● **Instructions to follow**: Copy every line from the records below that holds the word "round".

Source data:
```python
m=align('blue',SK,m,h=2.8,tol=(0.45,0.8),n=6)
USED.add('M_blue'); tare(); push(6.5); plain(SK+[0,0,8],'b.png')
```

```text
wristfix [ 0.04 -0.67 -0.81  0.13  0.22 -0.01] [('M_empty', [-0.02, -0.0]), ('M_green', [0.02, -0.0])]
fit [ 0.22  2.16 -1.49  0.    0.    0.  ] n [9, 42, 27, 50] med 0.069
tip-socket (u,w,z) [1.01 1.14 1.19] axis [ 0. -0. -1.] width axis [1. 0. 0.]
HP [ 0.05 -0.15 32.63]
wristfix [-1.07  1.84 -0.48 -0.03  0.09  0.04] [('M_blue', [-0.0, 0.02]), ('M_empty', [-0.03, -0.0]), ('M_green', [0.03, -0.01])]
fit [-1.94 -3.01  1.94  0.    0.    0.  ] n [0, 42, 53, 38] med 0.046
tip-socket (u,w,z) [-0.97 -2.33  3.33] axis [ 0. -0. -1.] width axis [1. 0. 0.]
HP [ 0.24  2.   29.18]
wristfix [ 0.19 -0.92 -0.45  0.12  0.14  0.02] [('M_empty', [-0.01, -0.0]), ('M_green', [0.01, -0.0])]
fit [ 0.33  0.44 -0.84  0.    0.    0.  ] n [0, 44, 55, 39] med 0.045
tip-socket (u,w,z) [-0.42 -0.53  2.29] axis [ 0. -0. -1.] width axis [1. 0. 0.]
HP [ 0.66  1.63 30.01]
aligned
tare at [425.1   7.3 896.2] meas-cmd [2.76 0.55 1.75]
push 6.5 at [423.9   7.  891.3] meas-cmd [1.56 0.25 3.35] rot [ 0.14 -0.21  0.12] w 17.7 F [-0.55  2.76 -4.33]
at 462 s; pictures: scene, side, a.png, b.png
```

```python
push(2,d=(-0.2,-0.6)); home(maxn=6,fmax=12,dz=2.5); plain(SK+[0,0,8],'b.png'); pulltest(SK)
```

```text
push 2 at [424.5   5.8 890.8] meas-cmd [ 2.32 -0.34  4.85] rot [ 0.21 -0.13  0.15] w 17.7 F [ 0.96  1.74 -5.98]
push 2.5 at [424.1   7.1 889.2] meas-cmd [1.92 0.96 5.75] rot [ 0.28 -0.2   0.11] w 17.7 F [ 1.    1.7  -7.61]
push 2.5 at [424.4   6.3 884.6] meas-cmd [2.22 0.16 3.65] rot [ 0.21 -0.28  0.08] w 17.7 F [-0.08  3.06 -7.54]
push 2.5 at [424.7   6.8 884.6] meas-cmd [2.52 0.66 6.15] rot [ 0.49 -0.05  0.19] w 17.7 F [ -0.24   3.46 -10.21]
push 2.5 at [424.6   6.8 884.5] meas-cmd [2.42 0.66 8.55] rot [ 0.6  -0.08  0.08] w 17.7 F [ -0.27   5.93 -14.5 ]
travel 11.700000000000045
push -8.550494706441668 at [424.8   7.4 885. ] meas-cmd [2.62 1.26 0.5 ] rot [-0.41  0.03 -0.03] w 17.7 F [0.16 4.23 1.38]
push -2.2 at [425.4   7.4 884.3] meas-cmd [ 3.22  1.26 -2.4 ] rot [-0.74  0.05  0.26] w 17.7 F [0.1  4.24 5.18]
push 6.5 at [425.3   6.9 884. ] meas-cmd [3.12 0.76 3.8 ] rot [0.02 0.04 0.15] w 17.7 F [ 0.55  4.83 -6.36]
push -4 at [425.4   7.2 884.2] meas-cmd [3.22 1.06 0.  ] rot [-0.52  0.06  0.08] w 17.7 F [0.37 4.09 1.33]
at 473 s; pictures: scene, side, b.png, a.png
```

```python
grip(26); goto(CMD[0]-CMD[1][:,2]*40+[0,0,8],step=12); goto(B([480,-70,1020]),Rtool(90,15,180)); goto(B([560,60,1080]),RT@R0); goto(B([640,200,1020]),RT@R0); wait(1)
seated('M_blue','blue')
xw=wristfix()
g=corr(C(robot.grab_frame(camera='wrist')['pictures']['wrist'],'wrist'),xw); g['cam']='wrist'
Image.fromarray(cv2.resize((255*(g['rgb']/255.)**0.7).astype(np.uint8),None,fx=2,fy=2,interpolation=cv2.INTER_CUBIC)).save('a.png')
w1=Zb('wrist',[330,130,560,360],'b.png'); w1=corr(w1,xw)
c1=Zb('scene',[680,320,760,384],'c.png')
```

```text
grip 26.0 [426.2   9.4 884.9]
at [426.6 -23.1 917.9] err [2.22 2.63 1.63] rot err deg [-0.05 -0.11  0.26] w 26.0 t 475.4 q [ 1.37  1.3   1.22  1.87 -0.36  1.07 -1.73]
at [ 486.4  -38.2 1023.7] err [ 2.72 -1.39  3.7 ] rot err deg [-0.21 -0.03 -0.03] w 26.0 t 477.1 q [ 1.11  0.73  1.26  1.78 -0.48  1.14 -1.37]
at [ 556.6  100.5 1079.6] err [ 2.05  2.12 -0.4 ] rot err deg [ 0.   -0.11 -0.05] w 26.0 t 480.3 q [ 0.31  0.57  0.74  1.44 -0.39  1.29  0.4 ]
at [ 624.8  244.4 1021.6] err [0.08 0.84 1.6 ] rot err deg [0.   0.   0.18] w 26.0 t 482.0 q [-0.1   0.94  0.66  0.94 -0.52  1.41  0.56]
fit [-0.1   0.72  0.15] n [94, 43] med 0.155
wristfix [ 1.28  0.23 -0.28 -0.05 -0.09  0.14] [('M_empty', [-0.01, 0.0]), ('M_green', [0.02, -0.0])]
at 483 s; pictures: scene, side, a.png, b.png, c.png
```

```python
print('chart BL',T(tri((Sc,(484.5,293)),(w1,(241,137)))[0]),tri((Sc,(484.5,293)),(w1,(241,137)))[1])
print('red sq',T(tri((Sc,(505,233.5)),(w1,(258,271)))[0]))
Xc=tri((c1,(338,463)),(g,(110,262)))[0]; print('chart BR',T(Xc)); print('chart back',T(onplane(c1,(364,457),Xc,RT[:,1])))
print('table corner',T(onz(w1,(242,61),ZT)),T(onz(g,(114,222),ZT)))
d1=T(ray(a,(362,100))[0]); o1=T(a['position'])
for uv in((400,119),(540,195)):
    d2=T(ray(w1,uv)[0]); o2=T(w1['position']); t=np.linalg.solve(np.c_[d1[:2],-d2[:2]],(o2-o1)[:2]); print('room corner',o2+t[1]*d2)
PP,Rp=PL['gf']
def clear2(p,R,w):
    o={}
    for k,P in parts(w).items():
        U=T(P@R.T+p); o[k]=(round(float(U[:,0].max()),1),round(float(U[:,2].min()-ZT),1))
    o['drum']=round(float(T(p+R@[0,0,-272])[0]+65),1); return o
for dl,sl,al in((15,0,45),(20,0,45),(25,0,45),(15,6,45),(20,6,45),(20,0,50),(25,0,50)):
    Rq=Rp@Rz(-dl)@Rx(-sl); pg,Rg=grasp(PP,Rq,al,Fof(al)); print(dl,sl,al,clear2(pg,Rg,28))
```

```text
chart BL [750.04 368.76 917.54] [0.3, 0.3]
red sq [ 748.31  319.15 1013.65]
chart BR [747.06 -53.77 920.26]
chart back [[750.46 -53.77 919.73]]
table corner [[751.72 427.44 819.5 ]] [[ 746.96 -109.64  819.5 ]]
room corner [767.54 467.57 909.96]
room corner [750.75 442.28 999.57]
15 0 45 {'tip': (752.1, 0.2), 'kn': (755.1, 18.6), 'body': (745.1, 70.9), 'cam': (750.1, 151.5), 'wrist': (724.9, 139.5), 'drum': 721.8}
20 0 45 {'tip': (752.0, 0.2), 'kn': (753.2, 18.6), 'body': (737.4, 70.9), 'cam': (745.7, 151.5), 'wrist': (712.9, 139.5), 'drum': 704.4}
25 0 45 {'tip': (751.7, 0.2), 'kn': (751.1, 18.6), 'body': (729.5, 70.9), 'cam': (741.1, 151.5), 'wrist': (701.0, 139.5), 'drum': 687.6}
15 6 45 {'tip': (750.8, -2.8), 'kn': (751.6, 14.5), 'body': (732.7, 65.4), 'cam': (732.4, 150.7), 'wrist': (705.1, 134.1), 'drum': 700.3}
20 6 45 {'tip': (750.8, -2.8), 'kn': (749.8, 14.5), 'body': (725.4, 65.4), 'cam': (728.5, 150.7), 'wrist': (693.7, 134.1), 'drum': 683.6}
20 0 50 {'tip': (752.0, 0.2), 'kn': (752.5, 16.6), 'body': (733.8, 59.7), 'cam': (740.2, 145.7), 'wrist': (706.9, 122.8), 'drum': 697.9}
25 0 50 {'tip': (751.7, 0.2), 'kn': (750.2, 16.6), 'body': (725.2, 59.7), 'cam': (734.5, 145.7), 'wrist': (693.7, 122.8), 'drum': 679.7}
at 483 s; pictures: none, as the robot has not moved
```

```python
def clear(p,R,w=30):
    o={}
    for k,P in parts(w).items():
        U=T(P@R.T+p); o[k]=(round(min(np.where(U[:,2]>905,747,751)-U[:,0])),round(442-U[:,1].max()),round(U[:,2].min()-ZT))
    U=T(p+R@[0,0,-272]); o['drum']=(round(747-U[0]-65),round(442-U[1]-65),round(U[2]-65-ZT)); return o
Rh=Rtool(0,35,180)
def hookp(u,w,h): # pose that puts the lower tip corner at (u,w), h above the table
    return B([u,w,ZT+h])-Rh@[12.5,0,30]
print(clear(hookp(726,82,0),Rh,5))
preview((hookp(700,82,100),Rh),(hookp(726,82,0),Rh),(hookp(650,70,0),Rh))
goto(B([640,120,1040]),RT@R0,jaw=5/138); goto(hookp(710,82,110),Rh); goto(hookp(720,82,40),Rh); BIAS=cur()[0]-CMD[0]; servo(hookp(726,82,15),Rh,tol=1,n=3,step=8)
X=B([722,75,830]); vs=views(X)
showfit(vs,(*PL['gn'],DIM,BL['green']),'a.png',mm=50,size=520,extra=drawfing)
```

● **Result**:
        U=T(P@R.T+p); o[k]=(round(float(U[:,0].max()),1),round(float(U[:,2].min()-ZT),1))
    o['drum']=round(float(T(p+R@[0,0,-272])[0]+65),1); return o
        U=T(P@R.T+p); o[k]=(round(min(np.where(U[:,2]>905,747,751)-U[:,0])),round(442-U[:,1].max()),round(U[:,2].min()-ZT))
    U=T(p+R@[0,0,-272]); o['drum']=(round(747-U[0]-65),round(442-U[1]-65),round(U[2]-65-ZT)); return o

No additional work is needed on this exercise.